Possible choices: mean, median, min, max, std, sum
--missingDataAsZero=False If set, missing data (NAs) will be treated as zeros. The default is to ignore such cases, which will be depicted as black areas in a heatmap. (see the –missingDataColor argument of the plotHeatmap command for additional options). --skipZeros=False Whether regions with only scores of zero should be included or not. Default is to include them. --minThreshold Numeric value. Any region containing a value that is less than or equal to this will be skipped. This is useful to skip, for example, genes where the read count is zero for any of the bins. This could be the result of unmappable areas and can bias the overall results. --maxThreshold Numeric value. Any region containing a value greater than or equal to this will be skipped. The maxThreshold is useful to skip those few regions with very high read counts (e.g. micro satellites) that may bias the average values. --quiet=False, -q=False Set to remove any warning or processing messages. --scale=1 If set, all values are multiplied by this number. --numberOfProcessors=max/2, -p=max/2 Number of processors to use. Type “max/2” to use half the maximum number of processors or “max” to use all available processors.
- An example usage is:
- computeMatrix reference-point -S <bigwig file> -R <bed file> -b 1000
Usage Example:¶
computeMatrix has two main modes of use: for computing the signal distribution relative to a point (“reference-point”) and for computing the signal over a region (“scale-regions”). The “reference-point” method is commonly used before plotting the signal around the transcription start site. An example of that with our test ENCODE dataset is depicted below:
computeMatrix reference-point \
-q --skipZeros \
-S *.bigWig \
-R genes.bed \
-out matrix_one_group_TSS.gz
plotHeatmap -m matrix_one_group_TSS.gz \
-out ExampleComputeMatrix1.png \
--plotTitle "Test data as one group"
Alternatively, for RNAseq and many other ChIP signals it’s more informative to plot the signal distribution over exons or other feature types. For such cases, one can use the “scale-regions” method.

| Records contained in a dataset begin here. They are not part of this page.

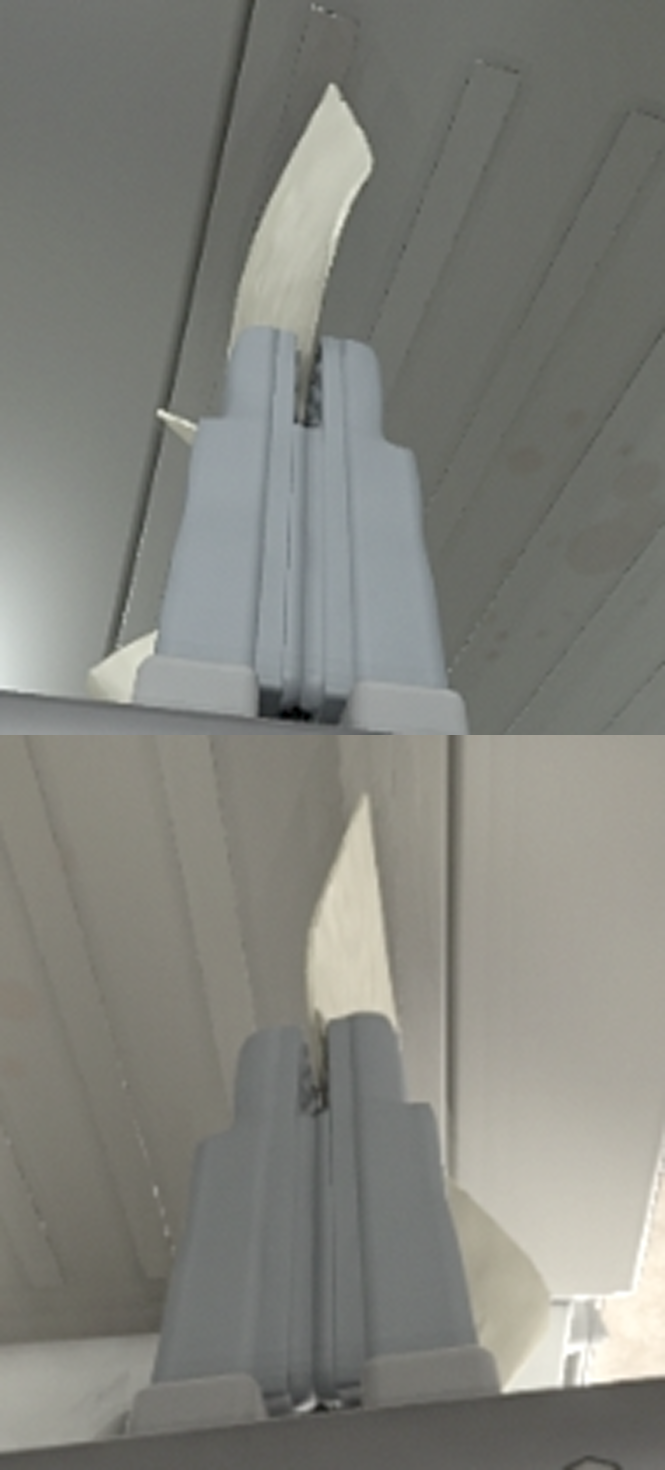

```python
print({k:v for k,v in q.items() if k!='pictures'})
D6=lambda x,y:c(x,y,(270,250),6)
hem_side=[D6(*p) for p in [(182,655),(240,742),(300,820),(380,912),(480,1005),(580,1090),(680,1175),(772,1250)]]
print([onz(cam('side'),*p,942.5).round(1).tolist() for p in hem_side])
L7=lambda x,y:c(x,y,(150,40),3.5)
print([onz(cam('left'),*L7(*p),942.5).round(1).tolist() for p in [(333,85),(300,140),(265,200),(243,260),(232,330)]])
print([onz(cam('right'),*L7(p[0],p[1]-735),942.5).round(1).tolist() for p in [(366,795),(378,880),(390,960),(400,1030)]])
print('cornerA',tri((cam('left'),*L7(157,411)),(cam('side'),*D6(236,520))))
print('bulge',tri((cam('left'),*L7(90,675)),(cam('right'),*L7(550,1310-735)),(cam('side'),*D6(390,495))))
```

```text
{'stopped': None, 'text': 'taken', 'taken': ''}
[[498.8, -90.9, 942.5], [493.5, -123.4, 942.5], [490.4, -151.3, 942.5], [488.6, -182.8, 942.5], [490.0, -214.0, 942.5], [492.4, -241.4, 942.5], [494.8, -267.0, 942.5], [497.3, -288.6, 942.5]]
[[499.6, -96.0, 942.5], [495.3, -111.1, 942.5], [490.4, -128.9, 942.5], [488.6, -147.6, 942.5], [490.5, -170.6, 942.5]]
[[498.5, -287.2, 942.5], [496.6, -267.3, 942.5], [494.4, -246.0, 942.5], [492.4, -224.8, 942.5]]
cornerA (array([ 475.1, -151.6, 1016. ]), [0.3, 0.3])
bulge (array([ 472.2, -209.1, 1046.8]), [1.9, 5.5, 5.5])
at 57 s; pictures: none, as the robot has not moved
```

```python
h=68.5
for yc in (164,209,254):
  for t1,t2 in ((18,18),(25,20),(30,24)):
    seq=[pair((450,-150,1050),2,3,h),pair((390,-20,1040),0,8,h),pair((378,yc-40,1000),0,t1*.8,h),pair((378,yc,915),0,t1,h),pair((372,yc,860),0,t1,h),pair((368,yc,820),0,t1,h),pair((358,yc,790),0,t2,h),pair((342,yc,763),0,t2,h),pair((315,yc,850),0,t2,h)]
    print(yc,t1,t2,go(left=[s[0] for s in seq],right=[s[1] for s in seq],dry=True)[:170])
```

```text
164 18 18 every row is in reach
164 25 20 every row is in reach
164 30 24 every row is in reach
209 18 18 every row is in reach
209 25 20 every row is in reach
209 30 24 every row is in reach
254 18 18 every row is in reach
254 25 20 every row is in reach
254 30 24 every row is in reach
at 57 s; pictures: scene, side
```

computeMatrix scale-regions \
-q --skipZeros \
-S *.bigWig \
-R genes.bed \
-out matrix_one_group.gz
plotHeatmap -m matrix_one_group.gz \
-out ExampleComputeMatrix2.png \
--plotTitle "Test data as one group with regions"
It’s often the case that one has multiple groups of regions to consider per sample. For such cases, you can simply specify multiple BED files (in this case, we’ve split the BED file by chromosome).
computeMatrix scale-regions \
-q --skipZeros \
-S *.bigWig \
-R genes19.bed genesX.bed \
-out matrix_two_groups.gz
plotHeatmap -m matrix_two_groups.gz \
-out ExampleComputeMatrix3.png \
--perGroup \
--plotTitle "Test data with multiple groups"
Note that computeMatrix can use multiple threads, which significantly decreases the time required.